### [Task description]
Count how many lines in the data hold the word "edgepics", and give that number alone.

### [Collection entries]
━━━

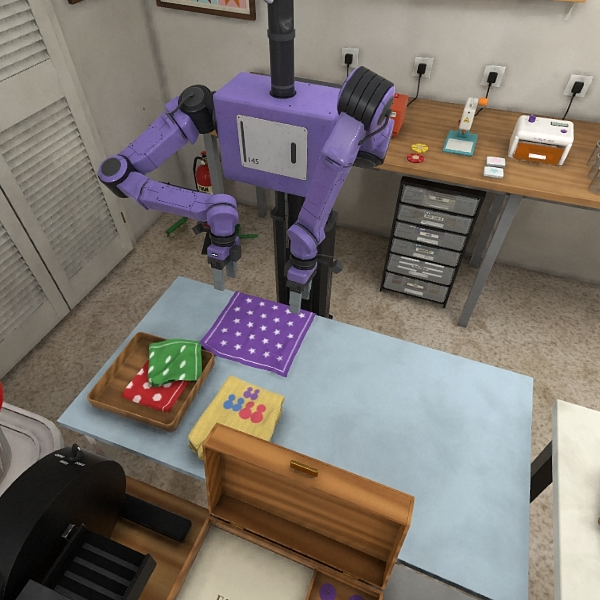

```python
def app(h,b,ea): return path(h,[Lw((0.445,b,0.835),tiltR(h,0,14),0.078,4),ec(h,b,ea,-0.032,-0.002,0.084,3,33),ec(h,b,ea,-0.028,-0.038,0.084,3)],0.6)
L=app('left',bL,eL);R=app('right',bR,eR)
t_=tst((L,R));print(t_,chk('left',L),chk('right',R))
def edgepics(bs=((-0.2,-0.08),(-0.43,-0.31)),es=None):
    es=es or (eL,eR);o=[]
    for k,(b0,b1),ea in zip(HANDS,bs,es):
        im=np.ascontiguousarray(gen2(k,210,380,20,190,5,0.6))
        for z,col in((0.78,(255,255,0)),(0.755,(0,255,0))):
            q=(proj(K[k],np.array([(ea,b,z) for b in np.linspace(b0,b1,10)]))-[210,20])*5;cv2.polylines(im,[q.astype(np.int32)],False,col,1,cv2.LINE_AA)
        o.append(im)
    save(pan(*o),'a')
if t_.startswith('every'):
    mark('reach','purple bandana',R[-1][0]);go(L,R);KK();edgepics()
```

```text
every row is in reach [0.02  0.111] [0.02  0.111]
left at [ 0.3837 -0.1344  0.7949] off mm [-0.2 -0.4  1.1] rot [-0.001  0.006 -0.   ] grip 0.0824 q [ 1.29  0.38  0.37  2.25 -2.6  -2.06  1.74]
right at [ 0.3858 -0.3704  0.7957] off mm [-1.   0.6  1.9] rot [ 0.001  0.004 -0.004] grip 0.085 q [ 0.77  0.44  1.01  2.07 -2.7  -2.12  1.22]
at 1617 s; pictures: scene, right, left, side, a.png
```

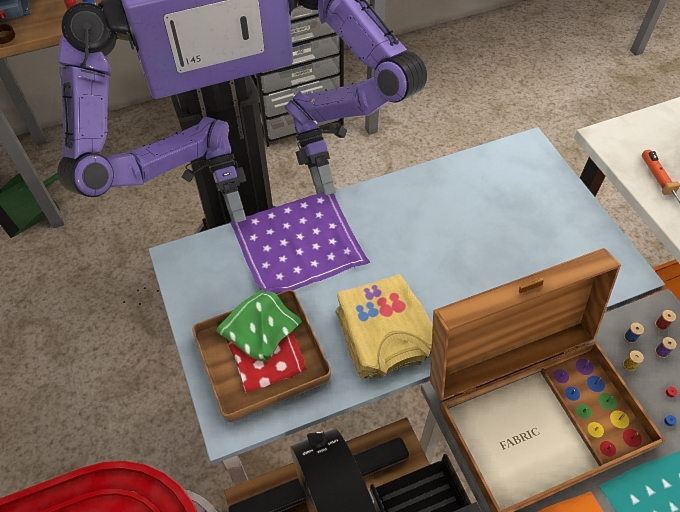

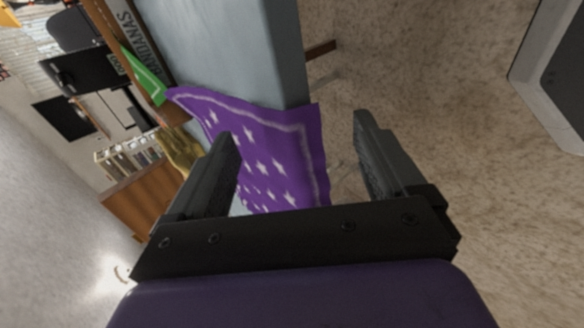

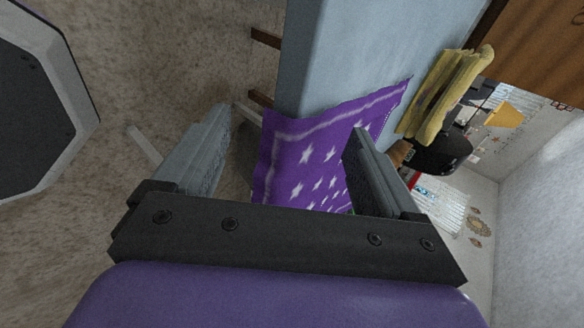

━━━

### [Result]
2